Behavior Management: The Patient Care Experience

for Patients with Disabilities:

Health-related Protection

Special Care in Dentistry
John Morgan, DDS
Tufts University School of Dental Medicine, 2008


Study Questions
 

1.     Define health-related protection.

2.     Under what conditions is health-related protection employed?

3.     For what purposes should it not be used?

4.     What are some examples of health-related protection?

Health-related protection refers to the limitation of movement, ordered by a physician or authorized clinician, if absolutely necessary, during a specific dental procedure. 

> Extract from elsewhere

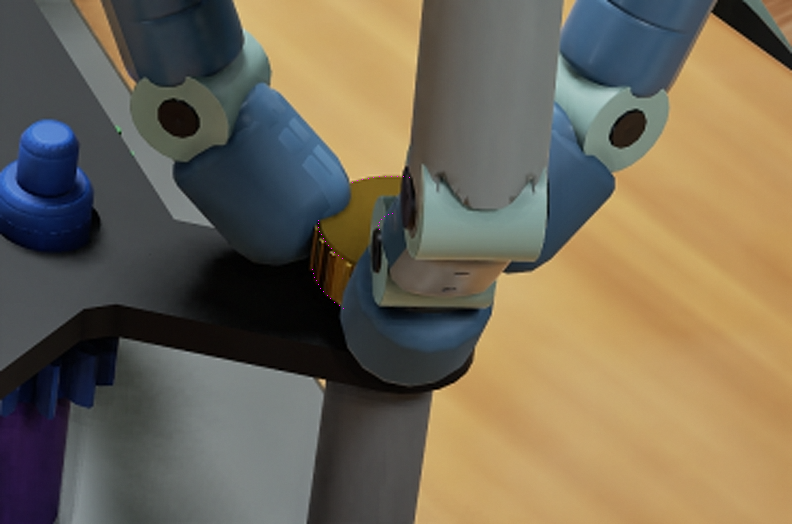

Health-related protection is NOT a form of emergency restraint and may not be used for the convenience of the staff.  Immobilization using a papoose board is one example of  health-related protection (other examples are provided below). The procedure is controversial and should be discussed on an individual case basis with the faculty members in the clinics, the patient, family and caregivers. This topic is covered in greater detail in the Special Considerations module in this series. 

The use of health-related protection is an area of intense debate.  A committee from the Academy of Dentistry for Persons with Disabilities (http://www.scdaonline.org) was formed to study the legal, ethical, and medical considerations on the use of stabilization in the delivery of dental care for special needs patients.  The committee concluded that although there is  

“…no consensus among the states on the definition of stabilization, the current national view is that health related protection should only be used when absolutely necessary, and it shall not be used as punishment or for the convenience of the staff.  Use of health related protection is an acceptable dental practice when appropriately used for behavior control of patients with developmentally disabling conditions.”

Examples of health-related protection 

  • A caregiver or family member seated in the dental chair, immobilizing the child or patient with his or her body

  • Head, arm and/or leg immobilization

  • Mouth props

  • Pedi-Wrap blanket, Papoose or Pedi-Board

  • Sedation and general anesthesia

Click here to visit the Specialized Care web site and see images of health-related protection and other documents related to its use.

Immobilization is NOT used as a punishment!
It must be emphasized to the patient and parent or caregiver that immobilization not used as a punishment for patient behavior. Rather, immobilization is employed to assist the patient to control his movement.  This point needs to be discussed during the informed consent process.